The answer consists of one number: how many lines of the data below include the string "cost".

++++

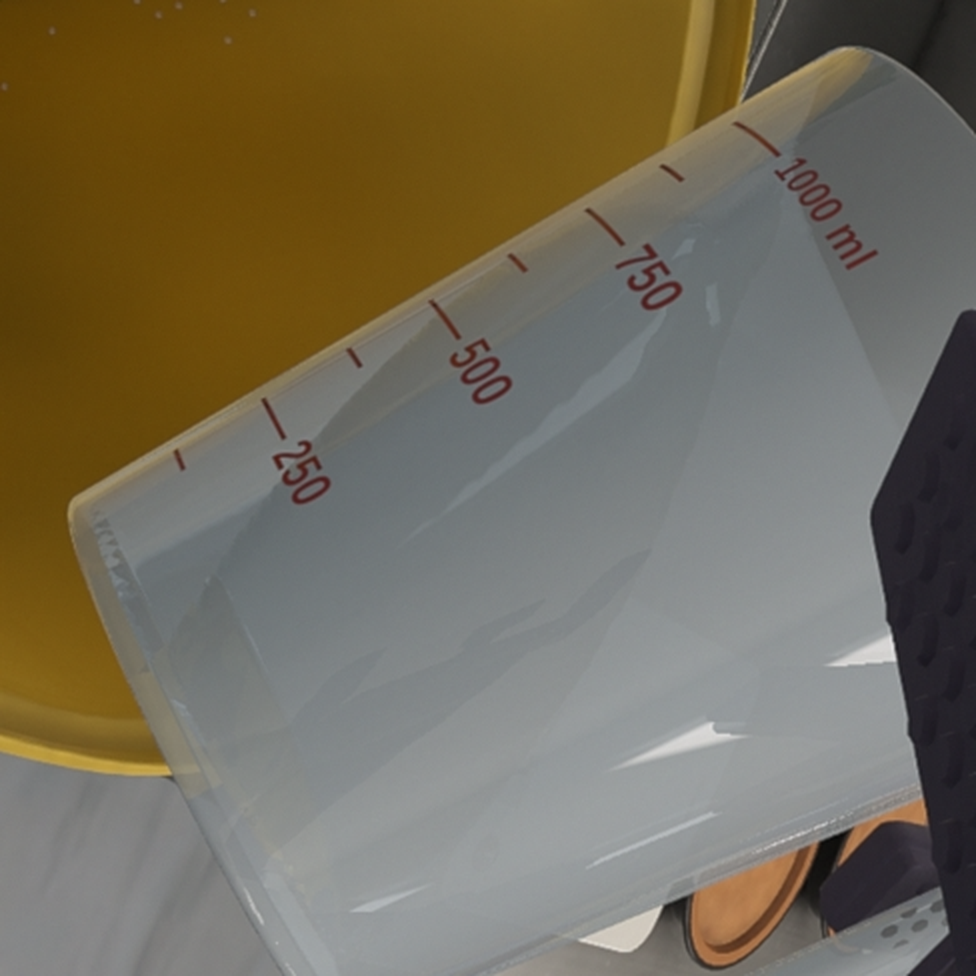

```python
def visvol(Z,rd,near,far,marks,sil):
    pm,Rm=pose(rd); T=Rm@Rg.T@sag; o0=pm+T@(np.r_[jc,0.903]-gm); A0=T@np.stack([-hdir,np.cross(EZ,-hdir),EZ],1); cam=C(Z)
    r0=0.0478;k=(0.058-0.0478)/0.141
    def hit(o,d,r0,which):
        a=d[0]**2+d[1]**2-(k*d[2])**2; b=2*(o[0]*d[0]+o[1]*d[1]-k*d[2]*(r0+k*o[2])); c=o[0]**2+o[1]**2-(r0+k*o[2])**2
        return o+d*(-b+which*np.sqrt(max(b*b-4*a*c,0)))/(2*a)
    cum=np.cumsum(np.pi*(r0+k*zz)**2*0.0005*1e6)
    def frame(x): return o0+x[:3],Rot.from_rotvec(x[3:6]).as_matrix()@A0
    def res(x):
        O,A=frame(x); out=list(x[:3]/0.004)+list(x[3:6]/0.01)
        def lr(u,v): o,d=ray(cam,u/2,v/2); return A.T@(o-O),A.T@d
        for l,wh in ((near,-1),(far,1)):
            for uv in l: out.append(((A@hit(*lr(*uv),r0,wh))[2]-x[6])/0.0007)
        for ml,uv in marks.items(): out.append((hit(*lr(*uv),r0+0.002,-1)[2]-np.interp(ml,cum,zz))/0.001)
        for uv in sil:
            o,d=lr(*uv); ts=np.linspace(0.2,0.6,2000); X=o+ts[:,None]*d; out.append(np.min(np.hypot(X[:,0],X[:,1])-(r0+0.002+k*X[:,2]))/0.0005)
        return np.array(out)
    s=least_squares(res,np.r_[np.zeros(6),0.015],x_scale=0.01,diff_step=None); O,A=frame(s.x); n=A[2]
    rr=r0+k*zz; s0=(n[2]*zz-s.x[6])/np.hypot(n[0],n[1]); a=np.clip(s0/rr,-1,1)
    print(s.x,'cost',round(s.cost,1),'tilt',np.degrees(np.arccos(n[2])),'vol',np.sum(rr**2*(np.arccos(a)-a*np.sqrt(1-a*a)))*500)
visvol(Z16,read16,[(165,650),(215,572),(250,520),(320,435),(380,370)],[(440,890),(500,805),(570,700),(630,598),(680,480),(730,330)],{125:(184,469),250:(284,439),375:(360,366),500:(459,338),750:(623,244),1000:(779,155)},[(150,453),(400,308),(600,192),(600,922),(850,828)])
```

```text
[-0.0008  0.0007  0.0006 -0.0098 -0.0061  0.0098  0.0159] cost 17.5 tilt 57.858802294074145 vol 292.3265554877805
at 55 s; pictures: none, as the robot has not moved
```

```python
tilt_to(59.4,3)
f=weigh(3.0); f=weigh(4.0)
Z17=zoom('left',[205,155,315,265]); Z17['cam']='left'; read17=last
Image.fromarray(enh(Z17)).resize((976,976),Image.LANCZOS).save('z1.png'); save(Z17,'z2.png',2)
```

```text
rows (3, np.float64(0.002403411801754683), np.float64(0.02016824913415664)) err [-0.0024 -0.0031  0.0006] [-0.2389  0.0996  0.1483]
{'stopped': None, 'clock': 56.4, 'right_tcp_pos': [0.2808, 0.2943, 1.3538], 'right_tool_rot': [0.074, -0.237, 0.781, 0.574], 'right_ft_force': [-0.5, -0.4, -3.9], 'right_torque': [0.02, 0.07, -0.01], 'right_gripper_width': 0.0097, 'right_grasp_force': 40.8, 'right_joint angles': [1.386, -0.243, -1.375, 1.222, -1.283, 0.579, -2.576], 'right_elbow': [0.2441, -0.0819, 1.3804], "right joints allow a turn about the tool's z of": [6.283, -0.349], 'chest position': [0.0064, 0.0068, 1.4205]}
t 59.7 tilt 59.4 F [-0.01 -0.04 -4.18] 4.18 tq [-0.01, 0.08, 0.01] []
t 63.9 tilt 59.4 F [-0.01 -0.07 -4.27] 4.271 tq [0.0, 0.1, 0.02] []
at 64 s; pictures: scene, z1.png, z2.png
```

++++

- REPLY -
2